Oil prices rise as hostilities worsen in the Middle East
- Brent futures gained 18 cents, or 0.2%, to $84.91 a barrel
Oil prices surged to a one-month high after the US reimposed a naval blockade on Iranian ports, leading to Iranian retaliatory strikes and renewed hostilities in the Strait of Hormuz.
- US blockade on Iranian ports and retaliatory strikes.
- Strait of Hormuz supply disruptions and global oil impact.
- Oil price forecasts amid escalating regional hostilities.
LONDON: Oil extended gains as the U.S. said it had begun a new wave of strikes against Iranian military installations on Wednesday, aiming to limit Tehran’s ability to strike commercial shipping in the Strait of Hormuz.
Washington had earlier reimposed a naval blockade of Iranian ports and launched overnight strikes, prompting Iran’s Islamic Revolutionary Guard Corps to threaten to close “all other export corridors that benefit the U.S. and its allies”.
Brent futures gained 18 cents, or 0.2%, to $84.91 a barrel at 1214 GMT. West Texas Intermediate futures rose 26 cents, or 0.3%, to $79.60 a barrel.
Oil prices settled up 2% at a one-month high on Tuesday as attacks exacerbated a supply disruption in the Strait of Hormuz, through which about a fifth of the world’s oil and liquefied natural gas passed prior to the war’s outbreak.
The hostilities between Iran and the U.S. reignited last week, fraying an already fragile truce reached in June after several months of fighting.

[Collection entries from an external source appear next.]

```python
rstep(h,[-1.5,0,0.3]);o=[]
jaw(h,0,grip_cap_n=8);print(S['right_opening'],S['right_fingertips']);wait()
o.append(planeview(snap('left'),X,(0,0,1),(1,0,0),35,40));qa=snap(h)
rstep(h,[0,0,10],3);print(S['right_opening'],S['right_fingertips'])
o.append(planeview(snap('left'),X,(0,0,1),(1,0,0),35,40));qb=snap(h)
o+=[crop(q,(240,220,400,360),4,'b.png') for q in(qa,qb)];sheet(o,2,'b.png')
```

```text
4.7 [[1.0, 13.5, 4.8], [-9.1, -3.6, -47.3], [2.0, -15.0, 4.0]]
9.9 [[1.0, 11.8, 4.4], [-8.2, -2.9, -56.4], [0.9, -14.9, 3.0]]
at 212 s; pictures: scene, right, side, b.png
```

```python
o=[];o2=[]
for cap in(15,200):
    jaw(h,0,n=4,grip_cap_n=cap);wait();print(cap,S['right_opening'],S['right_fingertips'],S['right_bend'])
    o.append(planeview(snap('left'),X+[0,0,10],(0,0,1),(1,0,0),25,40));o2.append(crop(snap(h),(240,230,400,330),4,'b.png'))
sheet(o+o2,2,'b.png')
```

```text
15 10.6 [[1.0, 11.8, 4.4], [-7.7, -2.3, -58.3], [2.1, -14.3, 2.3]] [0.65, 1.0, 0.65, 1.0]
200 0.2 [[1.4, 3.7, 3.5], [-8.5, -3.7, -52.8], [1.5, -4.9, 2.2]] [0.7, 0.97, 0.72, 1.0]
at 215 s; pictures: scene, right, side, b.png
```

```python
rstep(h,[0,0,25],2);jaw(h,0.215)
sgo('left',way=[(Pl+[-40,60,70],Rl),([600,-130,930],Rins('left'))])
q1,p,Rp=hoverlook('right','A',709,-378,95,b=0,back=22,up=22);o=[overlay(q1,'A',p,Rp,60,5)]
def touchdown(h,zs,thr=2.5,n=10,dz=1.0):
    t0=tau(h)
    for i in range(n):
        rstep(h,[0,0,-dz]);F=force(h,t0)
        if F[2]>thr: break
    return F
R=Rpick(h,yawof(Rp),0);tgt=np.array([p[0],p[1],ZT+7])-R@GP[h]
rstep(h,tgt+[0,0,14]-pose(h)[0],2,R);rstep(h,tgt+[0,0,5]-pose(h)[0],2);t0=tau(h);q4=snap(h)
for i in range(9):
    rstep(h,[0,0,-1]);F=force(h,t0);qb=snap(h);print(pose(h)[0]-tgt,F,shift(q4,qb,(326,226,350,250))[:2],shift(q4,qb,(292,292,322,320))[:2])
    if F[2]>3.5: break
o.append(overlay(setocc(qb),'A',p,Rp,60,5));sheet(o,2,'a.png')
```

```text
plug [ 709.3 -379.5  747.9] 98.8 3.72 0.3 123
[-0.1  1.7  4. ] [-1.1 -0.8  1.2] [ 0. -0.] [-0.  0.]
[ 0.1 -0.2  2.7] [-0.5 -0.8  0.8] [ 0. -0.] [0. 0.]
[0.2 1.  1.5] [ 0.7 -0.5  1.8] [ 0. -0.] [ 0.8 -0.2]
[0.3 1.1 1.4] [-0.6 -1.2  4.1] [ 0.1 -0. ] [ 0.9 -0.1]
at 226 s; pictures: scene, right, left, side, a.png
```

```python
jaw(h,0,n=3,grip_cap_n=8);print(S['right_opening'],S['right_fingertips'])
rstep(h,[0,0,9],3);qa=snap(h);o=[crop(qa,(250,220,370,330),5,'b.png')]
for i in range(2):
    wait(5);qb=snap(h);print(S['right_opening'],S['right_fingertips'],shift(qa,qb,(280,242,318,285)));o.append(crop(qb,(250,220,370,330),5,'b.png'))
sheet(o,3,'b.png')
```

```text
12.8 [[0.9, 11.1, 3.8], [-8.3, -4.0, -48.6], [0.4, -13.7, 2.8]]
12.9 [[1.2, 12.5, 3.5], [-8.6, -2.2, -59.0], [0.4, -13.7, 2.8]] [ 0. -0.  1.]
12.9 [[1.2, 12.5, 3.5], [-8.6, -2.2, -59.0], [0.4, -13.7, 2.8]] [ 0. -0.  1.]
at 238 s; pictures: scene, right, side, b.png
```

Late on Tuesday, the U.S. military said it had hit dozens of military targets near the strategic waterway and Iranian coastal areas in strikes lasting seven hours.
In response, Iran’s Islamic Revolutionary Guard Corps said on Wednesday it had struck U.S. military targets in the region, including in Bahrain, Kuwait and Jordan.
The U.S. military said its fresh strikes on Wednesday against Iran’s coastal defence systems and cruise missile storage and launch sites were “designed to further degrade military capabilities Iranian forces have used to attack commercial shipping in the Strait of Hormuz.”
Analysts have said Iran has been signalling it may use its Houthi allies in Yemen to shut the Bab el-Mandeb gateway to the Red Sea, opening a new front against Washington and putting two of the world’s most vital energy arteries at risk.
Further strengthening oil prices was a U.S. naval blockade of ships coming and going to Iranian ports, said UBS analyst Giovanni Staunovo, adding that Iranian crude exports were around 1.5 million to 2 million barrels per day in the last two weeks.
Goldman Sachs estimated in a note that Gulf exports recovered to more than 80% of pre-war levels after the U.S.-Iran memorandum of understanding in June but slipped back below 50%, or about 11 million bpd, over the last week.
The bank said Brent could exceed $110 in the fourth quarter this year if the Gulf export recovery continues to stall.
Still, investors are cautious to apply too much of a premium on oil prices, given the back-and-forth headlines.
“This is just all part of the war games,” said Saxo Bank head of commodity strategy Ole Hansen. “And the market has learned to adopt a little bit of a sanguine approach to some of these big announcements, simply in the sense that they often do not actually materialize.”